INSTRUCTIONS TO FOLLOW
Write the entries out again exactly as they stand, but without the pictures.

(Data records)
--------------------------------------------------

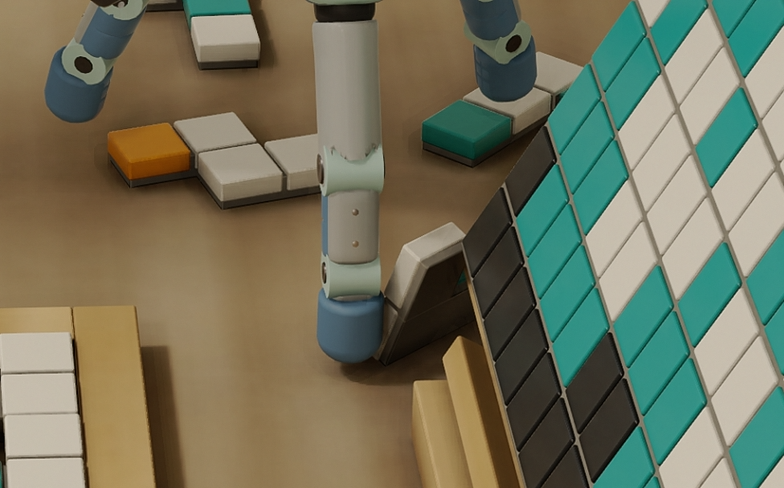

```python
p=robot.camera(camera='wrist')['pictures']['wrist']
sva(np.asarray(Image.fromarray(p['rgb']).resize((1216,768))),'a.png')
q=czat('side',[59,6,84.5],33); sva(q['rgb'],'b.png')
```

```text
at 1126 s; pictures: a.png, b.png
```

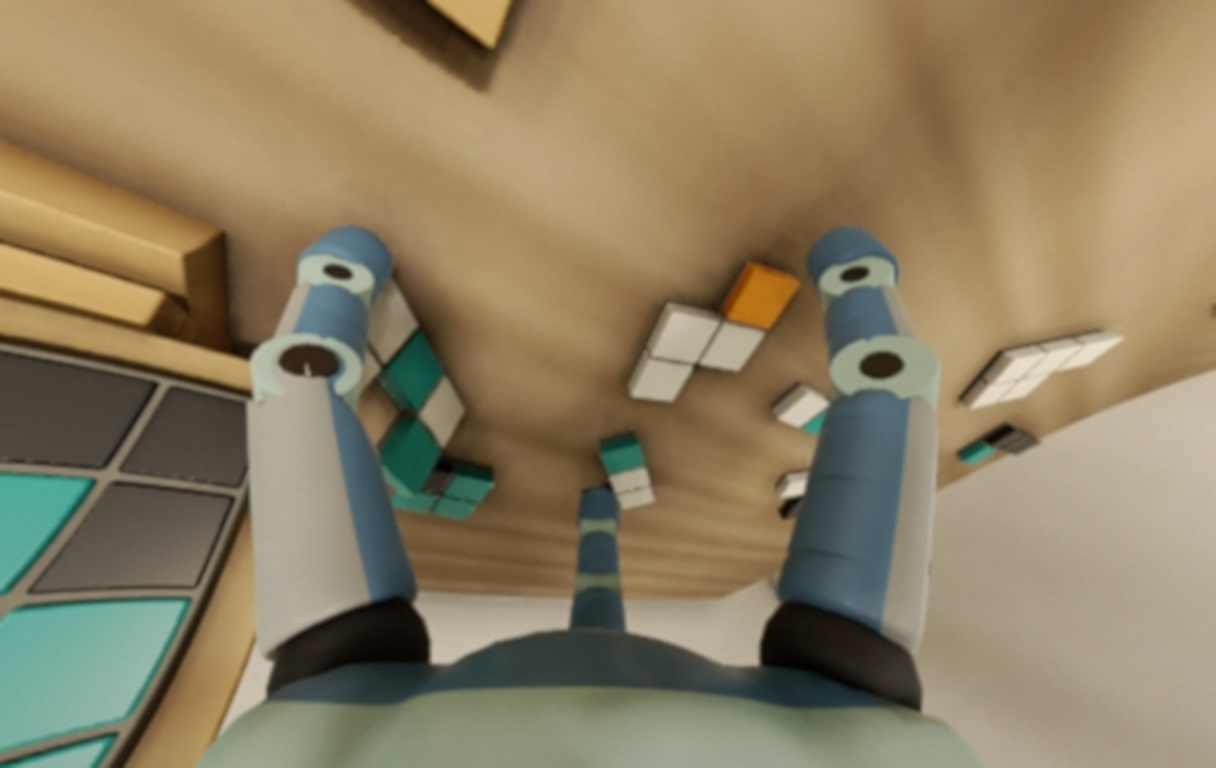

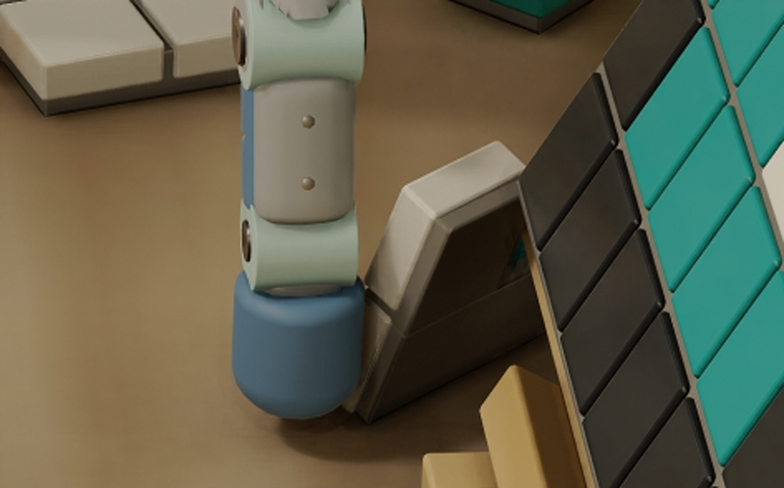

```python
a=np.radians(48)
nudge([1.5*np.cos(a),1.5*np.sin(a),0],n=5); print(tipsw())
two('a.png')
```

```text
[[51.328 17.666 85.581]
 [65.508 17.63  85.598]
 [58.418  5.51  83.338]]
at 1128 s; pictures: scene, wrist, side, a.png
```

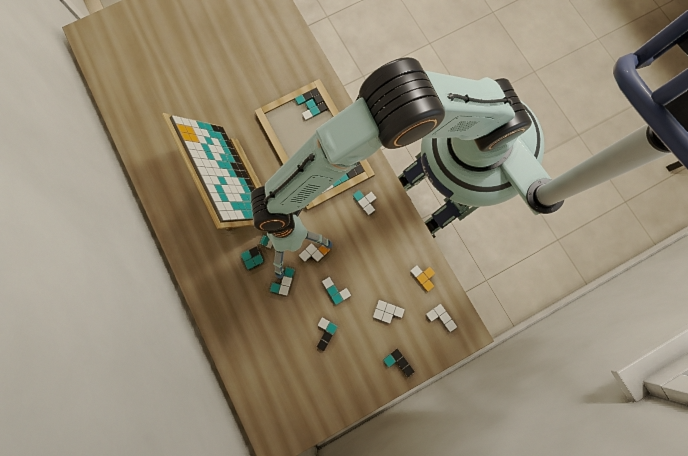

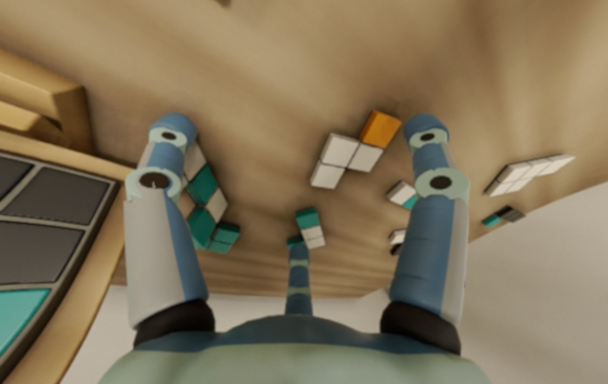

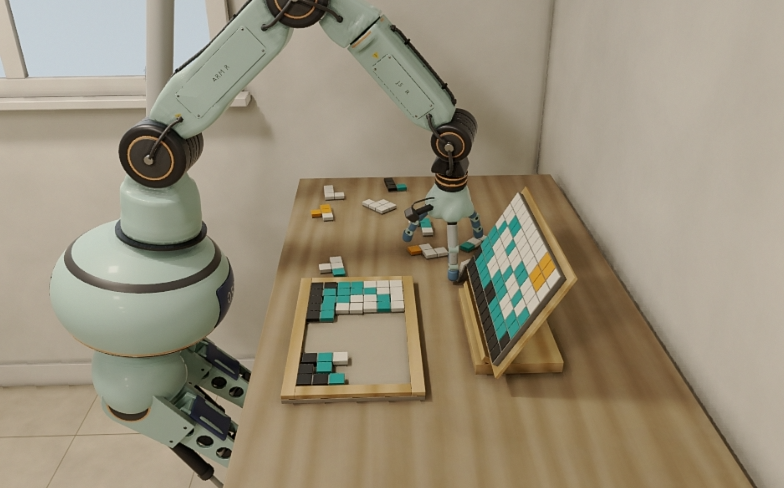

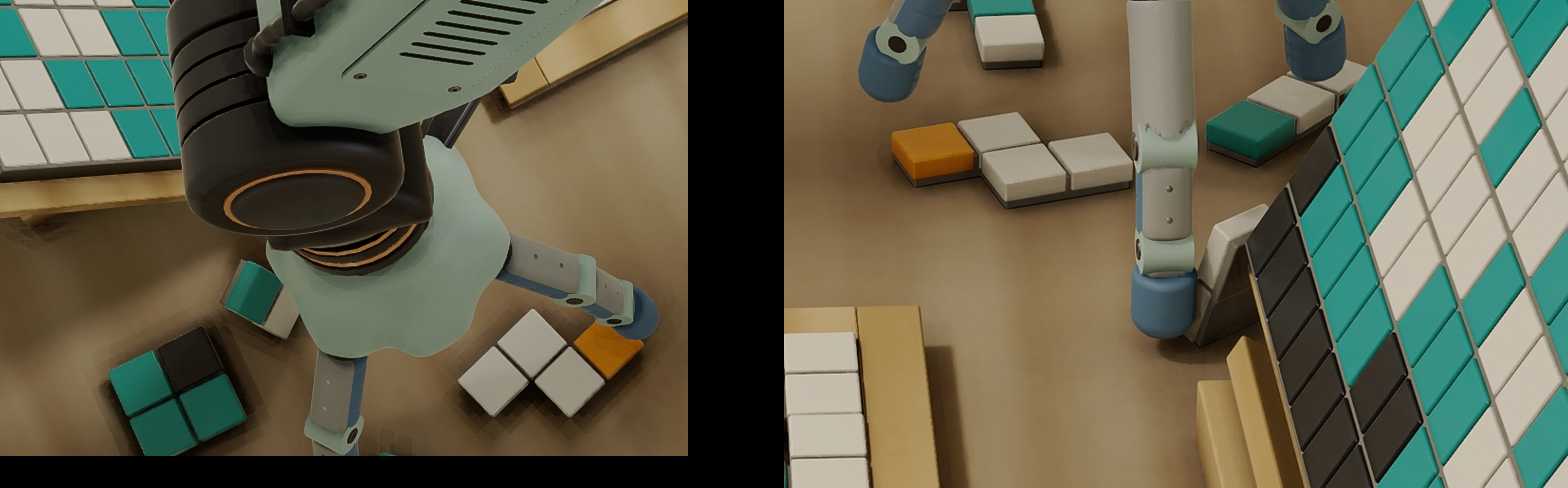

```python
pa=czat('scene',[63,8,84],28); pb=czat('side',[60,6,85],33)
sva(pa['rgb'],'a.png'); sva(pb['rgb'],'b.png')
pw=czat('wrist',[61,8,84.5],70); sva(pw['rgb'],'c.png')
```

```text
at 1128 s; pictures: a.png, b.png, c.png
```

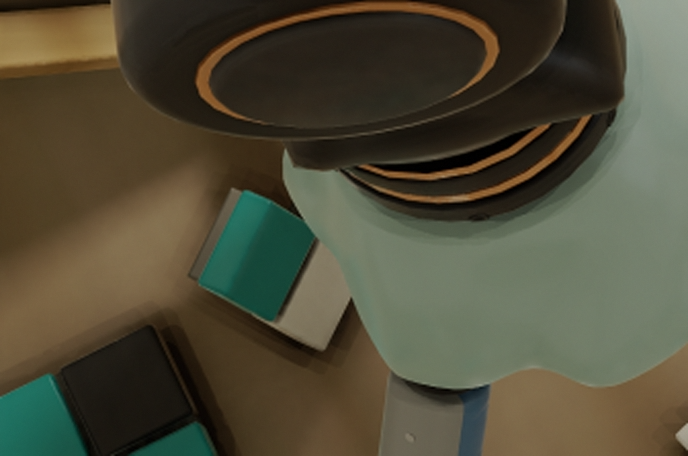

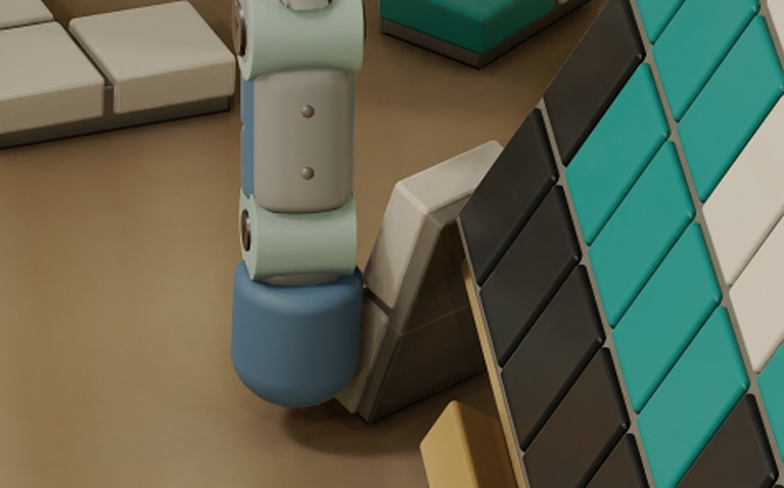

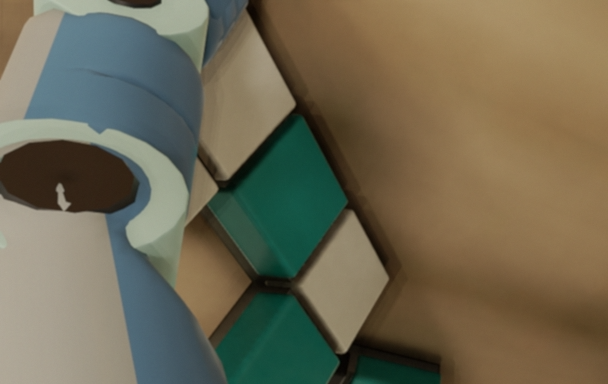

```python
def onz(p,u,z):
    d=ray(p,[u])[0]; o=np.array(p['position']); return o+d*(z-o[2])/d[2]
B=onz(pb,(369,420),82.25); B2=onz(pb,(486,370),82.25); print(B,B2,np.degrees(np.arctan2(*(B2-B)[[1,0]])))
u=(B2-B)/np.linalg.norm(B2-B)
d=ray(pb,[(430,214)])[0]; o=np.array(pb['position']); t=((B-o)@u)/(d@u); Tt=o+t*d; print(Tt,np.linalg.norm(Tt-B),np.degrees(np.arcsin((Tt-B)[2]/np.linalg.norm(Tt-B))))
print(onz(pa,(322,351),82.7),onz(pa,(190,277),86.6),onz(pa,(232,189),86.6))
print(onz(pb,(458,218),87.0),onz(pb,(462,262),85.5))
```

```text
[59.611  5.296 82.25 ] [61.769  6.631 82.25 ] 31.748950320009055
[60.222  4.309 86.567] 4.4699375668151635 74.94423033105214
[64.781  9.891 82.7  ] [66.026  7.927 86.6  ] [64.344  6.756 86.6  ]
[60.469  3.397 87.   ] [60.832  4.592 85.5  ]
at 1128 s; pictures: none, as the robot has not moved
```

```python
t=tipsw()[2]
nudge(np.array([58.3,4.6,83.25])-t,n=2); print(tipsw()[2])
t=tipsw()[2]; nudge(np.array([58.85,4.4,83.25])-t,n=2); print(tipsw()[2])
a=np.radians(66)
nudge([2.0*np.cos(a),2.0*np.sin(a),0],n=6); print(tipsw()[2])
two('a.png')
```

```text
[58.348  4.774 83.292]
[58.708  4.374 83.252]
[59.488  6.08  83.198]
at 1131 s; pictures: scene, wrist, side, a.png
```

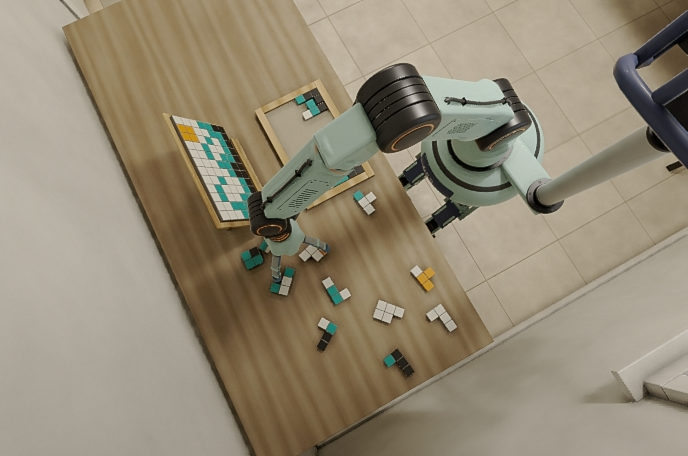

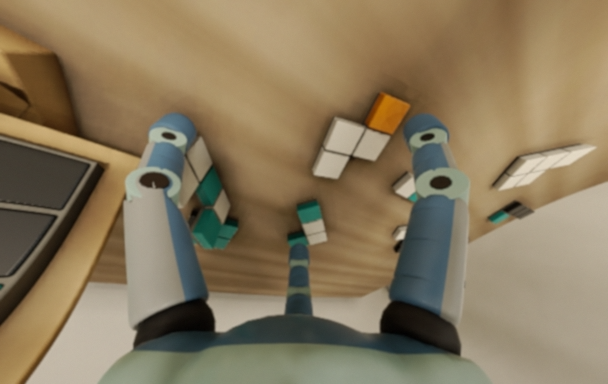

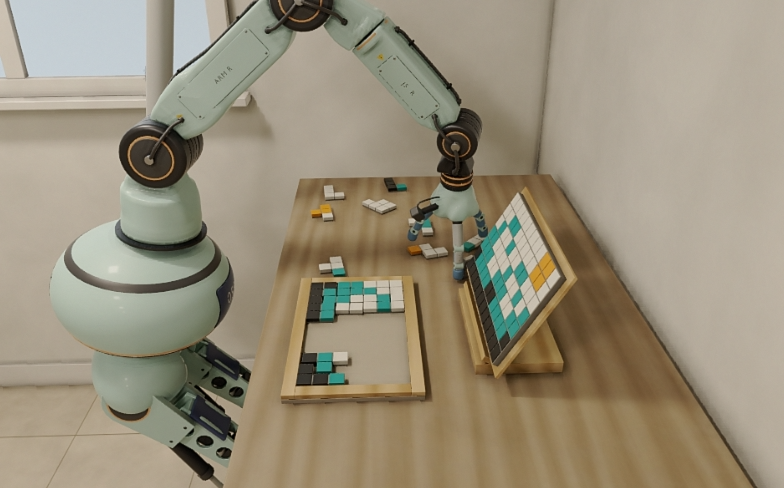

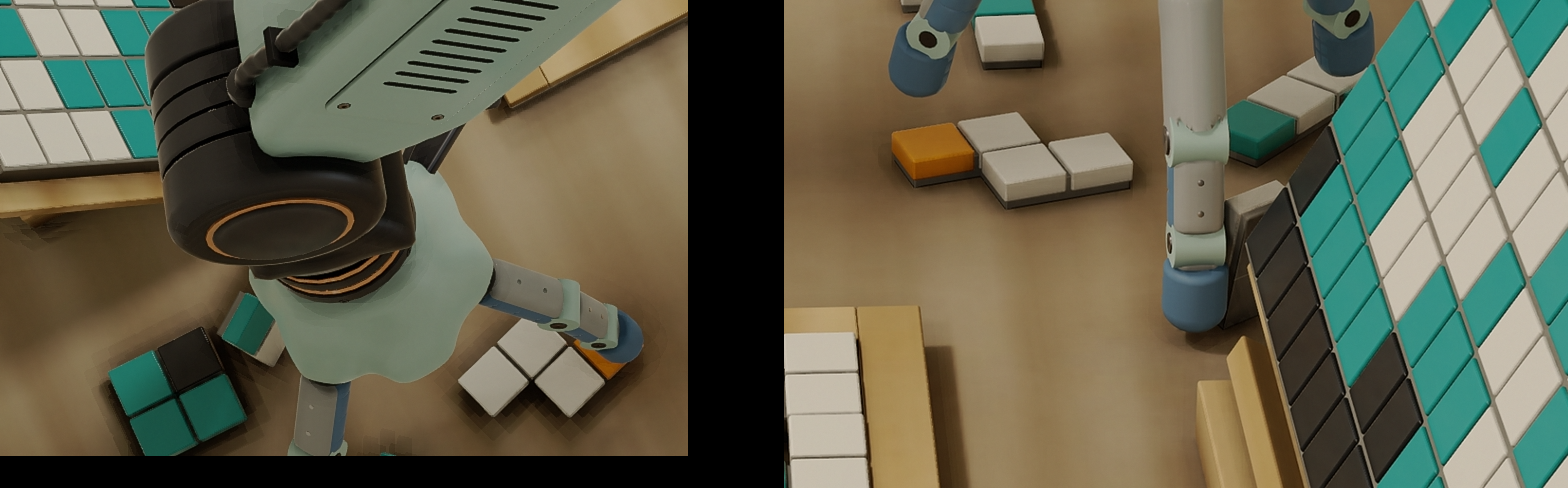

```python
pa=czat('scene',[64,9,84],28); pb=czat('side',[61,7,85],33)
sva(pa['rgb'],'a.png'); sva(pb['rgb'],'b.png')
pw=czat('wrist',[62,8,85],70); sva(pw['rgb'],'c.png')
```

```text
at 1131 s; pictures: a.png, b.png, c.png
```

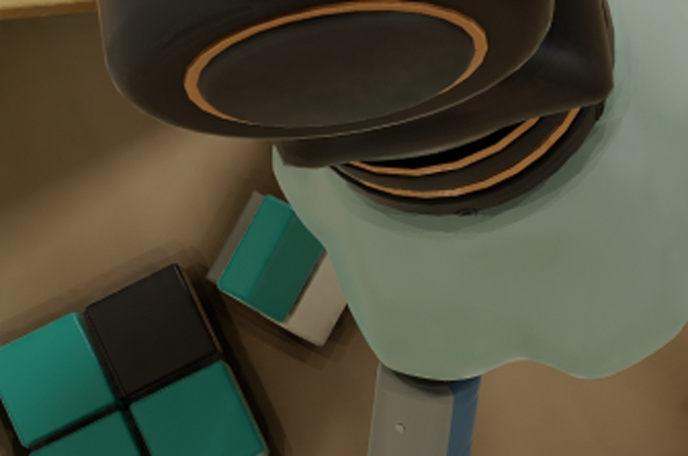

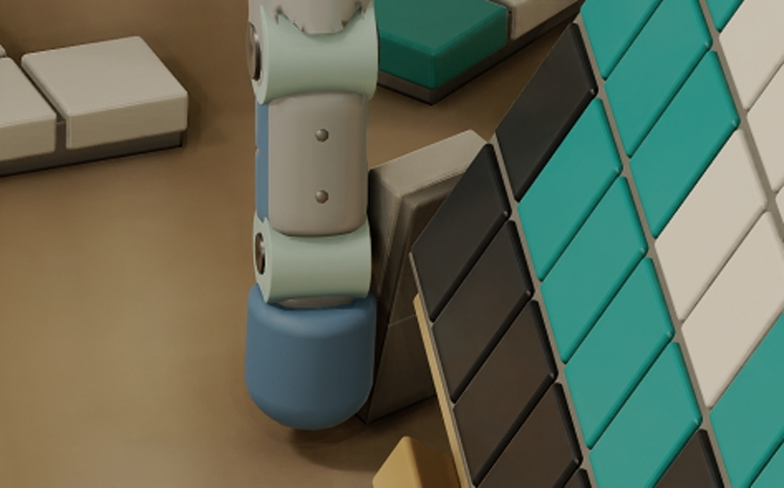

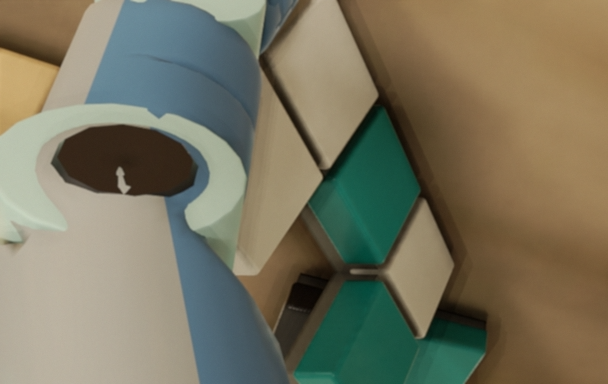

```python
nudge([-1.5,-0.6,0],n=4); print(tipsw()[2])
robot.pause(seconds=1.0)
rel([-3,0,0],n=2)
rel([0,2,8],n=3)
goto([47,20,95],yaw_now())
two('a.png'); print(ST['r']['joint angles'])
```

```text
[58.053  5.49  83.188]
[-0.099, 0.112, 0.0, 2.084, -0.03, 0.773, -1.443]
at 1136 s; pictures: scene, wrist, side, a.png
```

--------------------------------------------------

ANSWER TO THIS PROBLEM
```python
p=robot.camera(camera='wrist')['pictures']['wrist']
sva(np.asarray(Image.fromarray(p['rgb']).resize((1216,768))),'a.png')
q=czat('side',[59,6,84.5],33); sva(q['rgb'],'b.png')
```

```text
at 1126 s; pictures: a.png, b.png
```



```python
a=np.radians(48)
nudge([1.5*np.cos(a),1.5*np.sin(a),0],n=5); print(tipsw())
two('a.png')
```

```text
[[51.328 17.666 85.581]
 [65.508 17.63  85.598]
 [58.418  5.51  83.338]]
at 1128 s; pictures: scene, wrist, side, a.png
```





```python
pa=czat('scene',[63,8,84],28); pb=czat('side',[60,6,85],33)
sva(pa['rgb'],'a.png'); sva(pb['rgb'],'b.png')
pw=czat('wrist',[61,8,84.5],70); sva(pw['rgb'],'c.png')
```

```text
at 1128 s; pictures: a.png, b.png, c.png
```




```python
def onz(p,u,z):
    d=ray(p,[u])[0]; o=np.array(p['position']); return o+d*(z-o[2])/d[2]
B=onz(pb,(369,420),82.25); B2=onz(pb,(486,370),82.25); print(B,B2,np.degrees(np.arctan2(*(B2-B)[[1,0]])))
u=(B2-B)/np.linalg.norm(B2-B)
d=ray(pb,[(430,214)])[0]; o=np.array(pb['position']); t=((B-o)@u)/(d@u); Tt=o+t*d; print(Tt,np.linalg.norm(Tt-B),np.degrees(np.arcsin((Tt-B)[2]/np.linalg.norm(Tt-B))))
print(onz(pa,(322,351),82.7),onz(pa,(190,277),86.6),onz(pa,(232,189),86.6))
print(onz(pb,(458,218),87.0),onz(pb,(462,262),85.5))
```

```text
[59.611  5.296 82.25 ] [61.769  6.631 82.25 ] 31.748950320009055
[60.222  4.309 86.567] 4.4699375668151635 74.94423033105214
[64.781  9.891 82.7  ] [66.026  7.927 86.6  ] [64.344  6.756 86.6  ]
[60.469  3.397 87.   ] [60.832  4.592 85.5  ]
at 1128 s; pictures: none, as the robot has not moved
```

```python
t=tipsw()[2]
nudge(np.array([58.3,4.6,83.25])-t,n=2); print(tipsw()[2])
t=tipsw()[2]; nudge(np.array([58.85,4.4,83.25])-t,n=2); print(tipsw()[2])
a=np.radians(66)
nudge([2.0*np.cos(a),2.0*np.sin(a),0],n=6); print(tipsw()[2])
two('a.png')
```

```text
[58.348  4.774 83.292]
[58.708  4.374 83.252]
[59.488  6.08  83.198]
at 1131 s; pictures: scene, wrist, side, a.png
```





```python
pa=czat('scene',[64,9,84],28); pb=czat('side',[61,7,85],33)
sva(pa['rgb'],'a.png'); sva(pb['rgb'],'b.png')
pw=czat('wrist',[62,8,85],70); sva(pw['rgb'],'c.png')
```

```text
at 1131 s; pictures: a.png, b.png, c.png
```




```python
nudge([-1.5,-0.6,0],n=4); print(tipsw()[2])
robot.pause(seconds=1.0)
rel([-3,0,0],n=2)
rel([0,2,8],n=3)
goto([47,20,95],yaw_now())
two('a.png'); print(ST['r']['joint angles'])
```

```text
[58.053  5.49  83.188]
[-0.099, 0.112, 0.0, 2.084, -0.03, 0.773, -1.443]
at 1136 s; pictures: scene, wrist, side, a.png
```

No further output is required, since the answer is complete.